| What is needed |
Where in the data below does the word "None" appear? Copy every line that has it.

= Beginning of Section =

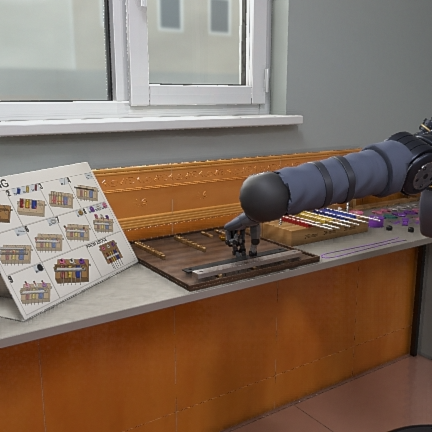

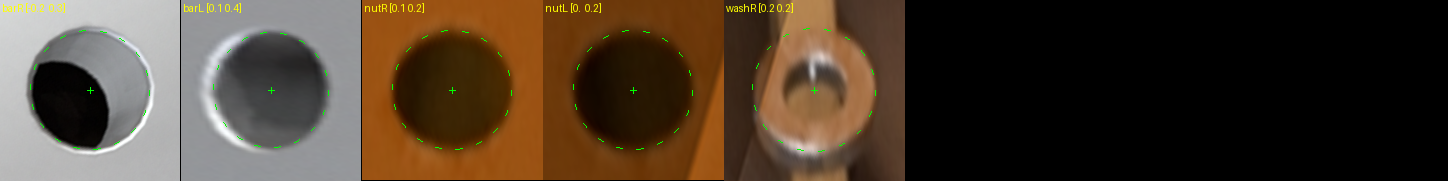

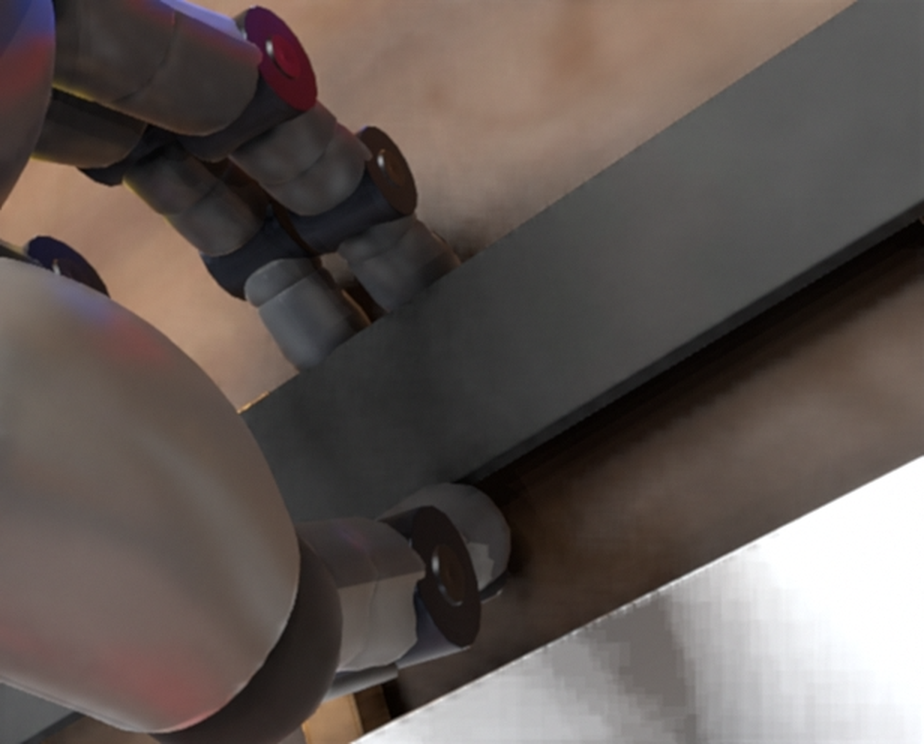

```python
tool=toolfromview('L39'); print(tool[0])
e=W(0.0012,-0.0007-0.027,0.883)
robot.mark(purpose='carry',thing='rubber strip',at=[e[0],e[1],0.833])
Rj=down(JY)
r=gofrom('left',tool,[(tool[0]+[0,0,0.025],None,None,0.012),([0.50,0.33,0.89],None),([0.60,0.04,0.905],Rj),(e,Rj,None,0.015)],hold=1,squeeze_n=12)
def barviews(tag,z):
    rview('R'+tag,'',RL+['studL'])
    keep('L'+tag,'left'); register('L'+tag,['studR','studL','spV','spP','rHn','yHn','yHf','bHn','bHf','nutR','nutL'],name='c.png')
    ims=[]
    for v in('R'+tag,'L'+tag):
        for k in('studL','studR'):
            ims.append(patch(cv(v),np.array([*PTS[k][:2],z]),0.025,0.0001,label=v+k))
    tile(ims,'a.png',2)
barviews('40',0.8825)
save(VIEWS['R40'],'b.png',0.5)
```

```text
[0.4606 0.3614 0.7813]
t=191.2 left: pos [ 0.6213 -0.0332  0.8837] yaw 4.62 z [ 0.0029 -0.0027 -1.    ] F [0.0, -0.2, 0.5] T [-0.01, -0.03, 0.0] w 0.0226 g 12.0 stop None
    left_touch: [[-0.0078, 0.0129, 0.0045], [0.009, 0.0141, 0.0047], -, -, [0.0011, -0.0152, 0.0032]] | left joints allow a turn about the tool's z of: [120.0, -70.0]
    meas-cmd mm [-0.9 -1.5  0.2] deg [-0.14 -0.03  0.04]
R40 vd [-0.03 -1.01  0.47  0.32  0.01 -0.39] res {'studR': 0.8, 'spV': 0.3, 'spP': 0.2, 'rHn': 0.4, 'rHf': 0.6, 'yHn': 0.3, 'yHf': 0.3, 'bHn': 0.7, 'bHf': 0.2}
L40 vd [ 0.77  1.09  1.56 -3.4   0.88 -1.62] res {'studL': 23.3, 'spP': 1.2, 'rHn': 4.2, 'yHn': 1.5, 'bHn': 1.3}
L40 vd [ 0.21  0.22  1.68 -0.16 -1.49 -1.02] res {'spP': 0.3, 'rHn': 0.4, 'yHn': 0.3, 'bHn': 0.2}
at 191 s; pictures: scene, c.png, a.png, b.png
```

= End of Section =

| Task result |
r=gofrom('left',tool,[(tool[0]+[0,0,0.025],None,None,0.012),([0.50,0.33,0.89],None),([0.60,0.04,0.905],Rj),(e,Rj,None,0.015)],hold=1,squeeze_n=12)
t=191.2 left: pos [ 0.6213 -0.0332  0.8837] yaw 4.62 z [ 0.0029 -0.0027 -1.    ] F [0.0, -0.2, 0.5] T [-0.01, -0.03, 0.0] w 0.0226 g 12.0 stop None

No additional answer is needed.